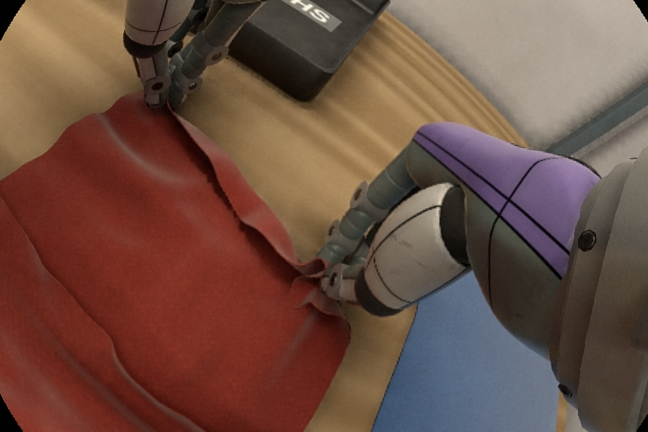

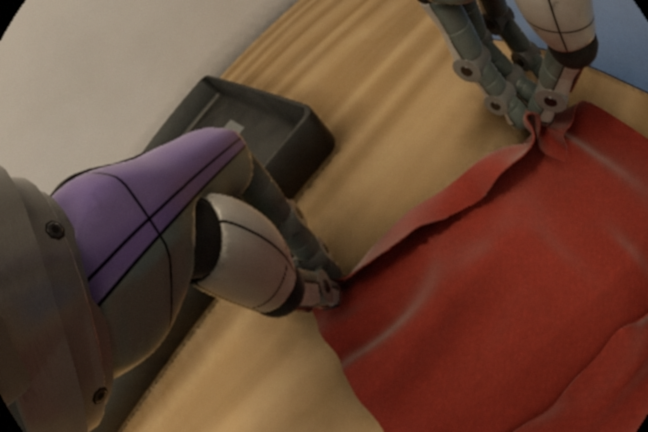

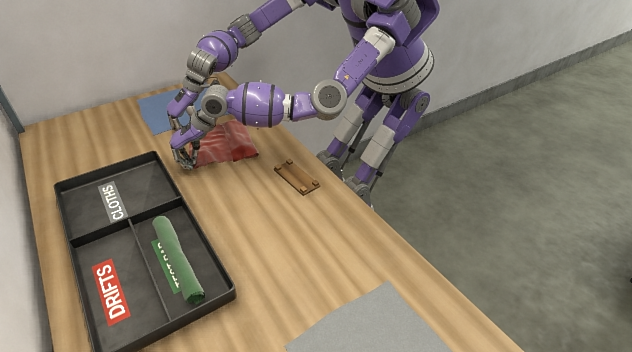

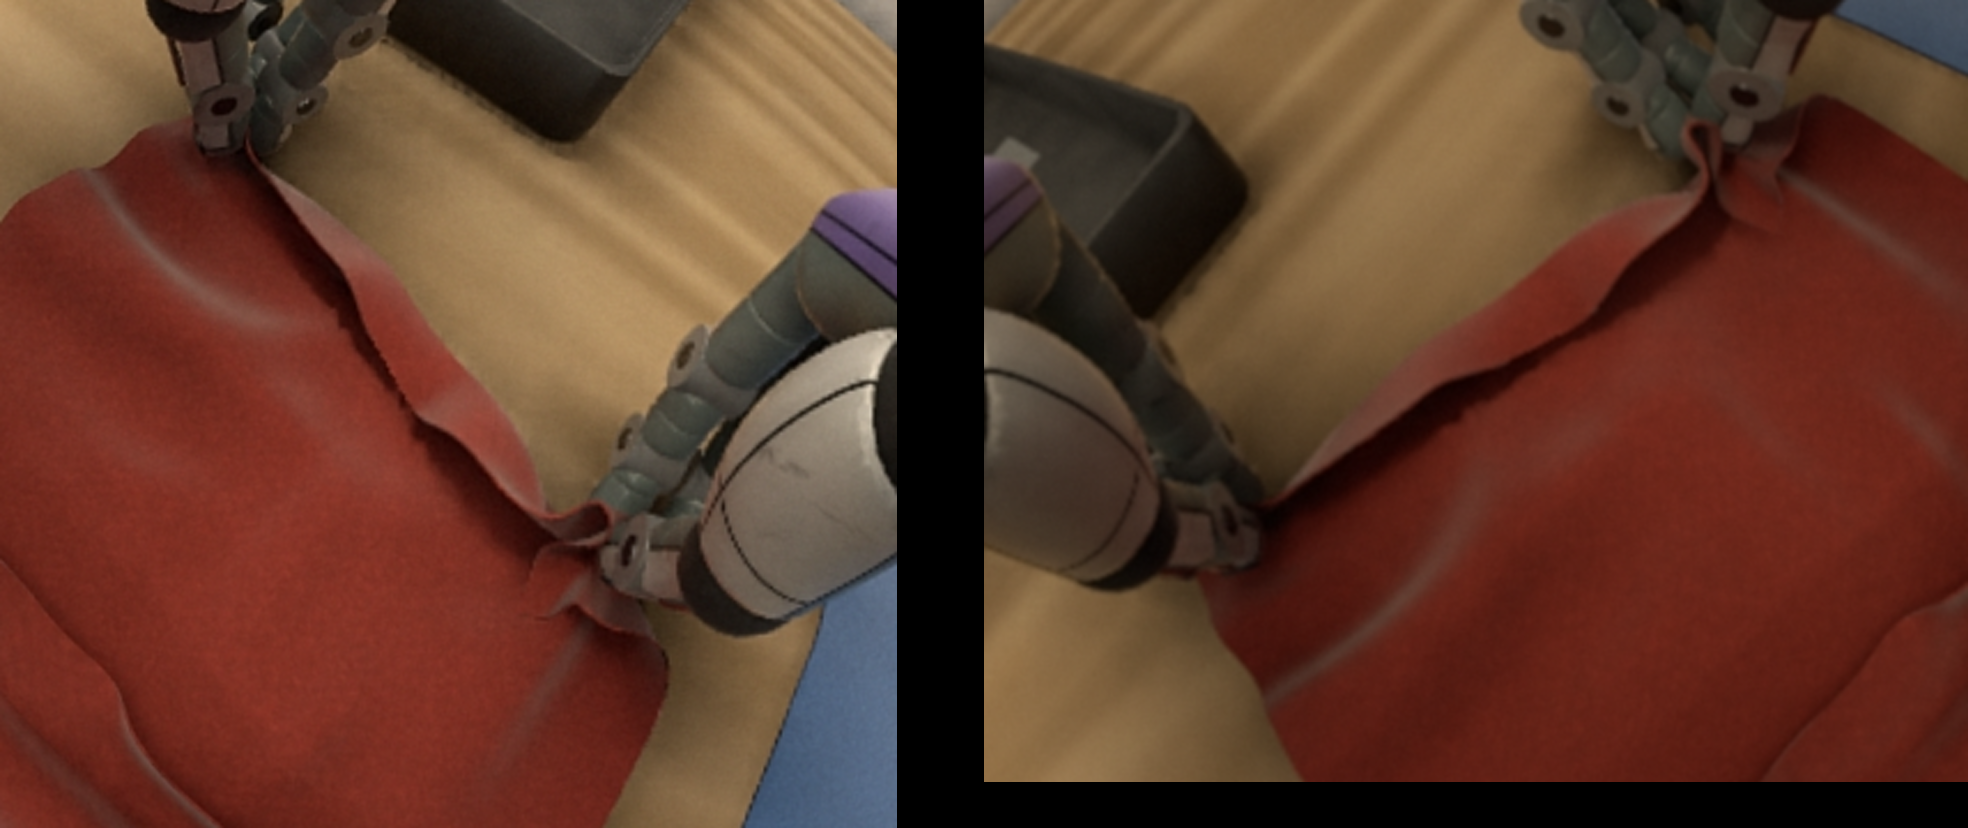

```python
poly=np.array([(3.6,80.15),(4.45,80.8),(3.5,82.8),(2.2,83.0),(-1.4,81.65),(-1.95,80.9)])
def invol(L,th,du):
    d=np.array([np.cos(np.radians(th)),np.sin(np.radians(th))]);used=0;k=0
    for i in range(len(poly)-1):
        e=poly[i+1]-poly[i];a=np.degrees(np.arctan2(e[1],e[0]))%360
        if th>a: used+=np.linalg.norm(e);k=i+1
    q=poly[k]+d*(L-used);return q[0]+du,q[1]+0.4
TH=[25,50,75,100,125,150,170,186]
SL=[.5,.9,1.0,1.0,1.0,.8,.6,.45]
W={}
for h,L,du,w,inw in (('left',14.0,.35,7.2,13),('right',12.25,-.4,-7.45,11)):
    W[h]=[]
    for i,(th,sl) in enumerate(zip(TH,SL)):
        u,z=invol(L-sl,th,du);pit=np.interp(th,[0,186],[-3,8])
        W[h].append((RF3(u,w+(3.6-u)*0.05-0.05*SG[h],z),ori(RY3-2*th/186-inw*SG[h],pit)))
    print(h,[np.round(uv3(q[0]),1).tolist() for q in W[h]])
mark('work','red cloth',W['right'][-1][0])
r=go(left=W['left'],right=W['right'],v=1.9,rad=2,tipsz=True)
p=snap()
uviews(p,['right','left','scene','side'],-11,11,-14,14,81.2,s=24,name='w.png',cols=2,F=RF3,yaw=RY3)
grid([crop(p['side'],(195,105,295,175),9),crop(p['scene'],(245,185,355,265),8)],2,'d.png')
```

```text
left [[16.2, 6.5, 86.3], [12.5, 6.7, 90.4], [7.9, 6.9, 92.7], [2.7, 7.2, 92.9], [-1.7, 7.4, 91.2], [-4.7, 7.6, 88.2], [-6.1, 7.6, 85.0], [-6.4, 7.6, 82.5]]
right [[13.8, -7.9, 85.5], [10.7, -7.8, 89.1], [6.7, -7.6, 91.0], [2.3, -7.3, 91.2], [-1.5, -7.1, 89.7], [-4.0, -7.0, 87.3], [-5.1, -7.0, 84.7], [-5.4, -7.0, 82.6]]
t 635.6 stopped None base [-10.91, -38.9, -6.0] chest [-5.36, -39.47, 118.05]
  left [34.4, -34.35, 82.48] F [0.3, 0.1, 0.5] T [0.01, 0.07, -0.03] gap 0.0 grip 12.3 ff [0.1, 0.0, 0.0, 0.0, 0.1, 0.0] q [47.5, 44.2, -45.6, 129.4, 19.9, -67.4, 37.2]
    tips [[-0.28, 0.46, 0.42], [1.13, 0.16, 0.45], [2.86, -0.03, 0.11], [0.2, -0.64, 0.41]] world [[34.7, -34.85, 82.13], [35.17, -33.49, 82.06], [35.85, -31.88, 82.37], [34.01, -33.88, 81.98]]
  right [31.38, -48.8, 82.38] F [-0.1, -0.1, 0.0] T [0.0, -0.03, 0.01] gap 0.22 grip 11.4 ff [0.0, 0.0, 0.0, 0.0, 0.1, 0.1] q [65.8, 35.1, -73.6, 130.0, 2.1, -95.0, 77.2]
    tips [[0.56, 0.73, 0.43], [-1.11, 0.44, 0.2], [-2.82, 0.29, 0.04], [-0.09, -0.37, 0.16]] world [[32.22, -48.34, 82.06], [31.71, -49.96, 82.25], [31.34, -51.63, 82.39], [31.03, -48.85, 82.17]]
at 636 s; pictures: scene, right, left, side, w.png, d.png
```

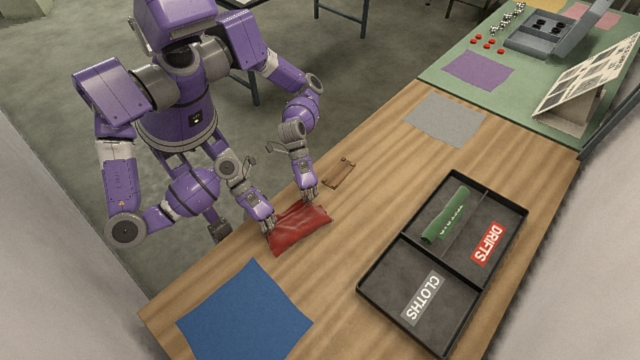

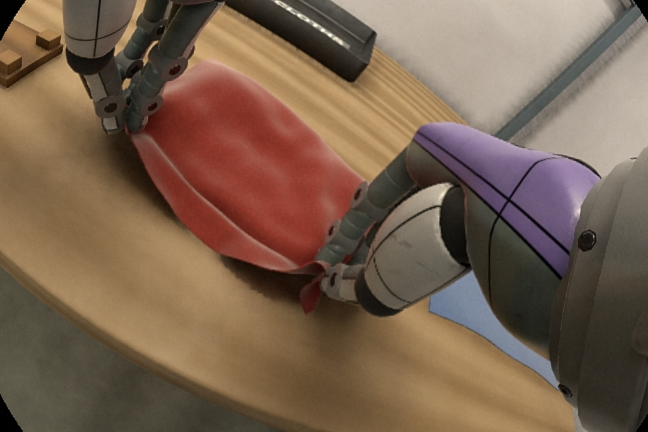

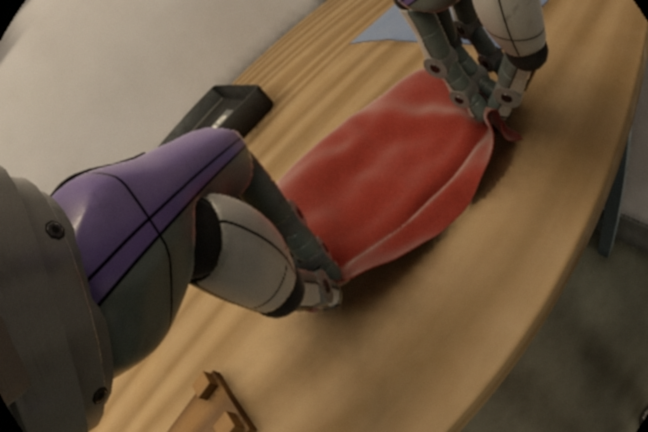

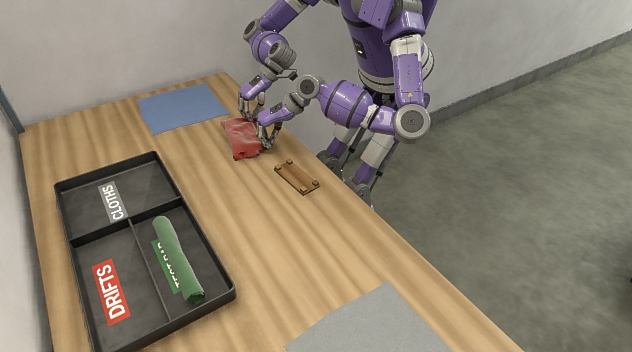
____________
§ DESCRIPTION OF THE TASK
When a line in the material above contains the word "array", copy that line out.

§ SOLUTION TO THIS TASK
poly=np.array([(3.6,80.15),(4.45,80.8),(3.5,82.8),(2.2,83.0),(-1.4,81.65),(-1.95,80.9)])
    d=np.array([np.cos(np.radians(th)),np.sin(np.radians(th))]);used=0;k=0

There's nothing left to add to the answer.